• Benj96
    671
    How likely do you think this is? What are the major arguments for and against the idea of a simulation? Would you mind personally if it were? And do you think a simulation must be determined (programmed) or could it allow for free will (a sort of self coding open-simulation) ?
  • Joshs
    3.9k
    What are the major arguments for and against the idea of a simulation?Benj96

    If we carefully thought through what we mean by simulation, I think we would conclude it wasn’t such a remarkable situation. We have to start by considering all the ways we are exposed to the cultural, artistic and technological creations of others. Sitting in a movie theater or participating in an immersive video game , we are exposed to forms of simulation. But what we are being exposed to isnt simply the ‘furniture of the world’, visual , auditory and tactile things that follow rote laws, but events that we actively participate in and influence. The most meaningful aspects of our word are the way we responsively change and are changed by communicating with other people.
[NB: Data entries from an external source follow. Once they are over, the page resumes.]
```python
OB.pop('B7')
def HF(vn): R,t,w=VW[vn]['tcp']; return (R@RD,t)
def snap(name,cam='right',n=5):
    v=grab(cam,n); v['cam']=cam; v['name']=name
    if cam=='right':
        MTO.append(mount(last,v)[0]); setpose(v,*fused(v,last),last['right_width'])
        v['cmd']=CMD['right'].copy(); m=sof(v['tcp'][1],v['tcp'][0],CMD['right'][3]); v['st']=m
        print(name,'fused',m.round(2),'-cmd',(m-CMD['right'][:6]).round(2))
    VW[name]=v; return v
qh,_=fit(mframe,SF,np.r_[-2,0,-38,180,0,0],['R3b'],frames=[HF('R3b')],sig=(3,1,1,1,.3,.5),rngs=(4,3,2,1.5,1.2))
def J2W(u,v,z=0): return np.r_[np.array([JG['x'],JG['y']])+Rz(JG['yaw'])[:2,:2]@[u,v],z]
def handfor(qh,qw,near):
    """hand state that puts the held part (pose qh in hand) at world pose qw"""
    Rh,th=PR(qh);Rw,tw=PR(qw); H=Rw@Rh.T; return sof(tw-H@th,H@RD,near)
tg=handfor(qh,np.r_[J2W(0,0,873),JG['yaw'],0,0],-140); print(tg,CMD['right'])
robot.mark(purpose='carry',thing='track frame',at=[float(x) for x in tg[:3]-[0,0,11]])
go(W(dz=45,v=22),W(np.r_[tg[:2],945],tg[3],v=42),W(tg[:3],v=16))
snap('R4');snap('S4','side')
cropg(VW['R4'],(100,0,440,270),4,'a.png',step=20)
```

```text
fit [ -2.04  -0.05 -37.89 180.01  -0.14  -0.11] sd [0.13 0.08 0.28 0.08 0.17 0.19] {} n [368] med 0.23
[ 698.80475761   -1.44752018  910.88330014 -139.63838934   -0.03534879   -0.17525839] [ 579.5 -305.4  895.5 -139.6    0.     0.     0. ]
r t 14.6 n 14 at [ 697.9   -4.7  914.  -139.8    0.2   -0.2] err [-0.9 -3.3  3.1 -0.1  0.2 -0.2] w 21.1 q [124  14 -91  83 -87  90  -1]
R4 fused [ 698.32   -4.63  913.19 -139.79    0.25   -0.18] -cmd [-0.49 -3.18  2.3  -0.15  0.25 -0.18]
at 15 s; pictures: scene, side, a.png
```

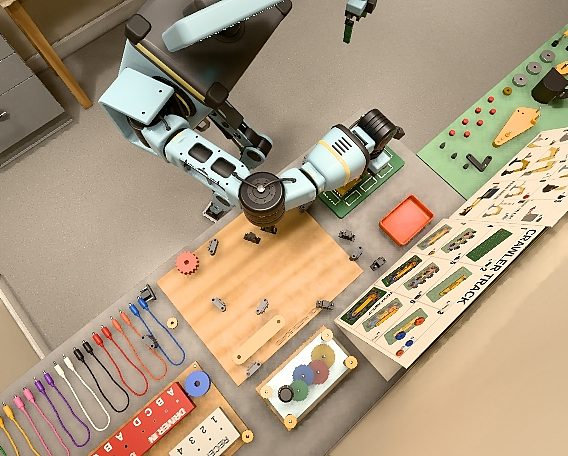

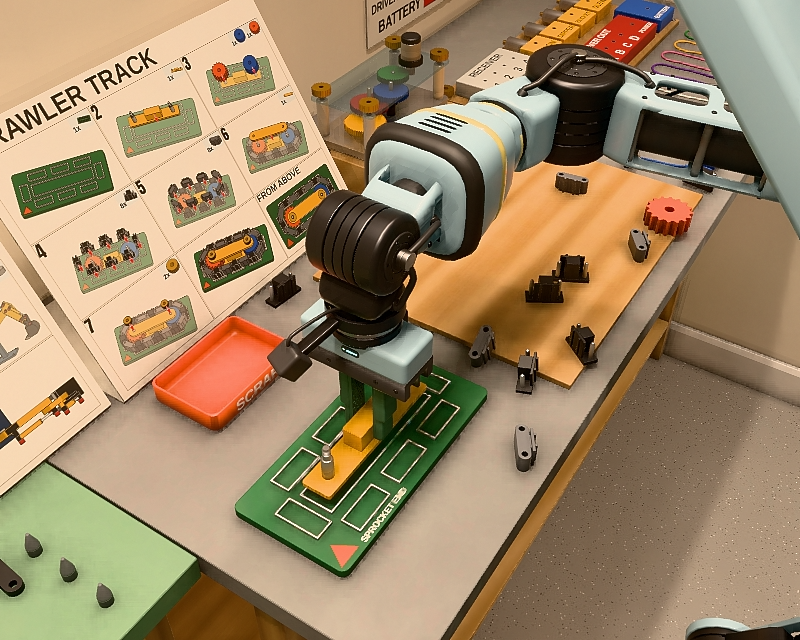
A simulation running canned algorithms would soon become irrelevant to us.
  • 180 Proof
    9.8k
    What difference would it make to our existence whether or not "we live in a simulation"?
  • Yohan
    671
    ↪Benj96 What difference would it make to our existence whether or not "we live in a simulation"?180 Proof
    Cypher : You know, I know this steak doesn't exist. I know that when I put it in my mouth, the Matrix is telling my brain that it is juicy and delicious. After nine years, you know what I realize?

    [Takes a bite of steak]

    Cypher : Ignorance is bliss
    The Matrix
    :fire:
  • 180 Proof
    9.8k
    The point being ...?
  • noAxioms
    1.1k
    Could would be living in a simulation?Benj96
    Depends on your definition of 'living in a simulation'.
    One view is that we are simulated. Somewhere there is an entity that drives the mechanics of a certain set of physical laws, the ones that we know. Life forms, even sentient ones, form or come as part of an initial state, however implausible. The creatures are thus simulated. I think this is the scenario that 180 means when he points out that it cannot make any difference one way or another.
    The power of the simulating entity matter not. It can run one instruction per minute, or stop entirely for months at a time. The simulated thing cannot notice. The precision of said entity on the other hand is already beyond our physics. 64 bit floating point numbers just don't work.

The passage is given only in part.